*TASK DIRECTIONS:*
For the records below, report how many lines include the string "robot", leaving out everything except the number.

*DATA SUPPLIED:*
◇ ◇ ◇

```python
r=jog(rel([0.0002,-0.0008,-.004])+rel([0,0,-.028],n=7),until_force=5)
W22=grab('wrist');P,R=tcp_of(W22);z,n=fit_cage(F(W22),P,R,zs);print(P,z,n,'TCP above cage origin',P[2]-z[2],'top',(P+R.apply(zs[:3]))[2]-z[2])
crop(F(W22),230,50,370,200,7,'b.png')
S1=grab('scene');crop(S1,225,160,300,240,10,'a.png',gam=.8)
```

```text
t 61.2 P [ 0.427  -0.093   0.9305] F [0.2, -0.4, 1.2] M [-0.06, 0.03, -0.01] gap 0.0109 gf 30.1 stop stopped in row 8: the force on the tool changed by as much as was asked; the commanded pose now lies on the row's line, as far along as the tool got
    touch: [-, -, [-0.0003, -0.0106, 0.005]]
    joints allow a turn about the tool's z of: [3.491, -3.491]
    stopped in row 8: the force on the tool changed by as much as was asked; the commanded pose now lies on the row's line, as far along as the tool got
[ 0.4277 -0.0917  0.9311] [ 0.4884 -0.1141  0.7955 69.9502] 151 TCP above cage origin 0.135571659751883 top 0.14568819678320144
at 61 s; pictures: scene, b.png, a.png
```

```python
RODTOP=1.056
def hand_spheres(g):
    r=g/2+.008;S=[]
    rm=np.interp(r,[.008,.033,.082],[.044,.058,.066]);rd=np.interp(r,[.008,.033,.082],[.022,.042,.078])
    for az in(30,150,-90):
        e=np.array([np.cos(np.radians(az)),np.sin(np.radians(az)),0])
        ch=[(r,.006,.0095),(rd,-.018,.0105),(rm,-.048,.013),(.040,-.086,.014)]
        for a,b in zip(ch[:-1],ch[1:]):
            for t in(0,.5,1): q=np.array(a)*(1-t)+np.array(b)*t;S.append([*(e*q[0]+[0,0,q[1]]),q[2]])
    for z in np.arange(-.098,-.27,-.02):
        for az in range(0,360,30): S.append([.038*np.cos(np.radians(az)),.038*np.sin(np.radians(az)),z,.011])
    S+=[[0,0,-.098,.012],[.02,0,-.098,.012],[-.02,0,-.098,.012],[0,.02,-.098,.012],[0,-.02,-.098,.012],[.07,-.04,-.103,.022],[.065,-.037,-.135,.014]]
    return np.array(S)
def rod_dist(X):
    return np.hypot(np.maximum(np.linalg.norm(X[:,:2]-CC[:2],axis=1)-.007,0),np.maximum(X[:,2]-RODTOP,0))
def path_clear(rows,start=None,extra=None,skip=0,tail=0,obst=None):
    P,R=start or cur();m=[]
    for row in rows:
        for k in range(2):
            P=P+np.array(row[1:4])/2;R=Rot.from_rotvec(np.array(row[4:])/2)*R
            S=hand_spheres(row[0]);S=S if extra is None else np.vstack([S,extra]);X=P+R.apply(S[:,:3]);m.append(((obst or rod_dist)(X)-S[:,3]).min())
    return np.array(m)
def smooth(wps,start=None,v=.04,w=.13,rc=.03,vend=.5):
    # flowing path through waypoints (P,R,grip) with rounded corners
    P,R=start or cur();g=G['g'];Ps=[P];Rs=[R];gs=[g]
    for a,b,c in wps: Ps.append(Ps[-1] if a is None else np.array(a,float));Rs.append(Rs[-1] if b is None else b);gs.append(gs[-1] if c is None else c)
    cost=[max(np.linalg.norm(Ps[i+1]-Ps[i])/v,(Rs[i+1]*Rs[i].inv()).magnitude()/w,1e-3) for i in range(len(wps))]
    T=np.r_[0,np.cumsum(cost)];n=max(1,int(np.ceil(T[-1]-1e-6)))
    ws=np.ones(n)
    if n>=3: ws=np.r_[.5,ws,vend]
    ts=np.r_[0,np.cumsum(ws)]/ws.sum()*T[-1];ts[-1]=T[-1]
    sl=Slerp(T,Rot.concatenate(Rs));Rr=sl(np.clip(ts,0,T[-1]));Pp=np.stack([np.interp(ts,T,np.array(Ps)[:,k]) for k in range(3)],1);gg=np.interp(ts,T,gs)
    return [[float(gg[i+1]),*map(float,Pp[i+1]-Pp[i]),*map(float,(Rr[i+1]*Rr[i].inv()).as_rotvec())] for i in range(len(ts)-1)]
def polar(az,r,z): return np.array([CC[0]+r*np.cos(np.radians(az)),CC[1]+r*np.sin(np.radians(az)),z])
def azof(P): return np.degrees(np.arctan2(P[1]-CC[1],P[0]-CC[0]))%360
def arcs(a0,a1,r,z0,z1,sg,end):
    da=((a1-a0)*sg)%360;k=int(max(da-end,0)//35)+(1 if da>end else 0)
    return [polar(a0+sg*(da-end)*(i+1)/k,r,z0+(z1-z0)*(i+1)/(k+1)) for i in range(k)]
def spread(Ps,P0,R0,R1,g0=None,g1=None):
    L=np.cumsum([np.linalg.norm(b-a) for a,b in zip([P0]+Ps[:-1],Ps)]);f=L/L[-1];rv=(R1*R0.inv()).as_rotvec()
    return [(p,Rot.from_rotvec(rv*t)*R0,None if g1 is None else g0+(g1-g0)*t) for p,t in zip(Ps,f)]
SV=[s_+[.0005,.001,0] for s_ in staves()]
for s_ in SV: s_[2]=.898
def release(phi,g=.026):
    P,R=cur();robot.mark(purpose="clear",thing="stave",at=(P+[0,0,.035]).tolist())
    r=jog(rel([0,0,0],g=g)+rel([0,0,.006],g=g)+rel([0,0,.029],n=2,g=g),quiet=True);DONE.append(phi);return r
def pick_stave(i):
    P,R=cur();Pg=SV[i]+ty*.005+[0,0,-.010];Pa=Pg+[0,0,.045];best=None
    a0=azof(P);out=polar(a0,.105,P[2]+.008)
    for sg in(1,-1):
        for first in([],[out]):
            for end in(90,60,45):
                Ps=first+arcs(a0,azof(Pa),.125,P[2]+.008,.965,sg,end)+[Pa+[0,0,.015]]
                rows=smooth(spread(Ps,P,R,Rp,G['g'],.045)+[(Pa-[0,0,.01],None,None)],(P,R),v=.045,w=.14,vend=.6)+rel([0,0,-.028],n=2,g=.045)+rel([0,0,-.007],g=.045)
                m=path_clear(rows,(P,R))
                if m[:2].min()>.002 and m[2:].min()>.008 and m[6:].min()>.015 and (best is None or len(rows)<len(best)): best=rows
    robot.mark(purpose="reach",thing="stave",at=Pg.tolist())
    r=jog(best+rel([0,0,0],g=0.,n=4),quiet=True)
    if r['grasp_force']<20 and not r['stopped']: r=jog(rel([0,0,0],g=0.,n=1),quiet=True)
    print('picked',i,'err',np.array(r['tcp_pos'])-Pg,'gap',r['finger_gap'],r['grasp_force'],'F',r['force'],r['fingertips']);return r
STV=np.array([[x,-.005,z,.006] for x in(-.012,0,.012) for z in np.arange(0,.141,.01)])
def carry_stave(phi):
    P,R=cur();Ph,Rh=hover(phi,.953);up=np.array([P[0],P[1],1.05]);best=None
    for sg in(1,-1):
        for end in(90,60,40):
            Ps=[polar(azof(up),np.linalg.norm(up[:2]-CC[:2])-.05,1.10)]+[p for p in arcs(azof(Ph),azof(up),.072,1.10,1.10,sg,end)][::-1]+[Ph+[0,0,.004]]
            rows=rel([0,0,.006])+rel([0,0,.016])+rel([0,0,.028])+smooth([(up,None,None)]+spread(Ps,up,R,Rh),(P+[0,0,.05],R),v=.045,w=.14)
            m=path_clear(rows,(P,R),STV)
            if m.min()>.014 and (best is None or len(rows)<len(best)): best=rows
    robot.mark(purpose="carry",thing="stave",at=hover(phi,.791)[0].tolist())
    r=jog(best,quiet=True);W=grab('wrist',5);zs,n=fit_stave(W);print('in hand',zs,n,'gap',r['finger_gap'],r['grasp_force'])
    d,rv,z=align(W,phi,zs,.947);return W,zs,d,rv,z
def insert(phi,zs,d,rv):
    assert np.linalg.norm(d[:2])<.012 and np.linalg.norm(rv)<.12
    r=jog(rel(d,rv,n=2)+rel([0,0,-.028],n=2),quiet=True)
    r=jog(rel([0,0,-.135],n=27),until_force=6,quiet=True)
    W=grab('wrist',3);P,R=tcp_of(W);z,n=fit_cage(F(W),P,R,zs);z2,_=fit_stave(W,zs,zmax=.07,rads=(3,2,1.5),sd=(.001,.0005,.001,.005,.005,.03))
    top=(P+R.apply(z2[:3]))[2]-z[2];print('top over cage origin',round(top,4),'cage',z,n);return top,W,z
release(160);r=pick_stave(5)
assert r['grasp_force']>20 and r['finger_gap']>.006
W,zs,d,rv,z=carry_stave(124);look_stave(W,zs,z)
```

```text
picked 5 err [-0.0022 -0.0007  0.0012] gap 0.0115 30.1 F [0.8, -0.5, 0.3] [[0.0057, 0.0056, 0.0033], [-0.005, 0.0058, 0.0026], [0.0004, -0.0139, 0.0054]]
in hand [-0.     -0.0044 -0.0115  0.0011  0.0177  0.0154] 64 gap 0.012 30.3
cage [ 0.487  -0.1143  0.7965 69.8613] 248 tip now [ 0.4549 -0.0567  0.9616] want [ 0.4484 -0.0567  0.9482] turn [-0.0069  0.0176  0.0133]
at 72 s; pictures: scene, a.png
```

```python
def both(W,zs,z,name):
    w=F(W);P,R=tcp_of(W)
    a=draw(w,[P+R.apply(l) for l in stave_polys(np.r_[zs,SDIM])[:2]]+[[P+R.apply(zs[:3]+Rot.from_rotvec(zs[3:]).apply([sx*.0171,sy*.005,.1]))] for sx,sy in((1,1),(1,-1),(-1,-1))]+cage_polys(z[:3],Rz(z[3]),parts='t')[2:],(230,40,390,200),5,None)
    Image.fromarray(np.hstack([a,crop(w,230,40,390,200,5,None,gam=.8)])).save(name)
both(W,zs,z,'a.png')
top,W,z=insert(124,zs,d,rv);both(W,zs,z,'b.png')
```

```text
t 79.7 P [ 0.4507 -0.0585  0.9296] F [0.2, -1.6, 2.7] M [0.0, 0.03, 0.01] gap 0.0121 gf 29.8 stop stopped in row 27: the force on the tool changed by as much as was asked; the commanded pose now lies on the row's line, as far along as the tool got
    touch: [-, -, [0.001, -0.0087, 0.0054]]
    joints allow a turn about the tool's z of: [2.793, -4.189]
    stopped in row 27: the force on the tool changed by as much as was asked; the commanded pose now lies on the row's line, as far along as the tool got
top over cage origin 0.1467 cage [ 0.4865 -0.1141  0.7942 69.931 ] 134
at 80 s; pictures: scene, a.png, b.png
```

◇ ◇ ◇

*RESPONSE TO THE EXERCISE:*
3